Наворовали они уйму чего. Сперва решили записывать самопиской астматика, но спутались — куча на обочине росла. Потом слегка уменьшилась это Пупок взял из нее свой лопатник, который Минин и Пожарский в тесноте у него по ошибке вытащил. Потом Минин и Пожарский обрадовался самовязу, каковой конфузливо и с подобающими извинениями вернул Пупок. А потом обое обстоятельно делили небольшие слободские деньги, без жалости выкинули пропуск Дробильного завода, пару осоавиахимовских и мопровских книжек, неотоваренные в Великую Отечественную войну талоны промтоварных карточек третий и пятый за 1944 год, декабрь месяц, и еще — талон на жиры; попрепирались из-за торбочки с махоркой, а также аккуратно нарезанной под самокрутки газеты. Кончилось тем, что Пупку достались бумажные квадратики и торбочка, но пустая, а Минину и Пожарскому махорка, так что они друг у друга одолжились; потом, не оставляя отпечатки пальцев, быстренько закопали какие-то шайбочки не шайбочки, а вроде ботиночных фиговин, куда суют шнурки (у Пупка как раз одна такая вывалилась, и шнурок, если не послюнишь, было не протолкнуть); еще попался им пузатый пакет из водоупорной толстой бумаги с чем-то, туго насыпанным внутрь, а на пакете стояло написано, что, если напустить в него воды или органической своей жидкости, он минут через десять станет обогревательным средством. Как видно, хозяин сберегал пакет на крайний случай и всю войну не грелся, и после победы жидкого не налил, а носил — вдруг у бабы нетоплено — с собой. В кошельках, кроме бельевых пуговиц, попадались негодные монетки — то серебряные царские, то нэповские пятаки и копейки, большей, чем положено, круглоты, которые никто не брал, но хозяева кошельков все-таки при себе носили, готовые подсунуть их при случае вместо правильной мелочи, а возможно, и сами кем-то обжуленные.

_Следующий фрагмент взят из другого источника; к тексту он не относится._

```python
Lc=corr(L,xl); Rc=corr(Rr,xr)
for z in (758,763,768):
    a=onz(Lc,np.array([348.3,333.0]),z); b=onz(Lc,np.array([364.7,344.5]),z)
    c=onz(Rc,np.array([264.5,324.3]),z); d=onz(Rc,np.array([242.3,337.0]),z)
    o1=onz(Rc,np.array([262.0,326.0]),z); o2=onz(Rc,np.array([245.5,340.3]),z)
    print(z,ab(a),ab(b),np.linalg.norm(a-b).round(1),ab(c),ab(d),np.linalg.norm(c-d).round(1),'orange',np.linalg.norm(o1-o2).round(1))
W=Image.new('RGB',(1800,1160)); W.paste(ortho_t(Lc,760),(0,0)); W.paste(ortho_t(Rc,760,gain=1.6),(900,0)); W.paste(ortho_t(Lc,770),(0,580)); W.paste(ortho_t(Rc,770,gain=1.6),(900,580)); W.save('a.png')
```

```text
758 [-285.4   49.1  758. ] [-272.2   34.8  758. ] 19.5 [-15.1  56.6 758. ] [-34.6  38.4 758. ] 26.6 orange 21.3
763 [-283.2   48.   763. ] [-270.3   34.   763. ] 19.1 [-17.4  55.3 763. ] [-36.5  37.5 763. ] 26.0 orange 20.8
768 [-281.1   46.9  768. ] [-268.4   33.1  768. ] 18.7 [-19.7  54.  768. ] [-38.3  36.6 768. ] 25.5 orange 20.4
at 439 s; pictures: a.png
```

В бумажниках же все больше попадались квитанции коопремонта, билеты в Трифоновскую баню, календарные отрывные листки с объяснением, каким образом допереть про фазы луны или выйти по звезде Канопус на собственные ворота, как вдруг Минин и Пожарский, выудив из какого-то портмоне фотографическую карточку, ошеломленно сказал:

— Гляди, Пупок, мы с тобой!

Пупок глянул и обмер.

— Откуда это у них? Это же когда было! Это же не здесь было! Срам какой, ужас какой! Это же ты придумал изготовлять и румынам продавать…

На старой ломаной фотографии все еще виднелась гнусная, но невыразимо чудная и страшная сцена: в мрачном пустынном месте торчал одинокий темный куст, а темное небо низко нависало мертвыми тучами. Согнувшись в непристойной позе, белым задом наружу стояла в жутком этом поле заголенная баба. К заду, задрав черную рясу, пристроился поп в черном куколе. Сосредоточенное лицо его было страшно, и очень хорошо, что склонившаяся постыдного совокупления ради не могла этого лица видеть. На замогильный одинокий блуд торчавшими над кустом головами неотрывно и пристально глядели еще четыре попа. Любого, посмотревшего на фотографию, взяла бы оторопь, взяла оторопь и Пупка, который когда-то изображал для фотографии бабу. И Минина-Пожарского, подрядившегося тогда же быть черноризцем попом, тоже взяла оторопь. А выставившихся над кустом остальных четверых уже и в помине не было.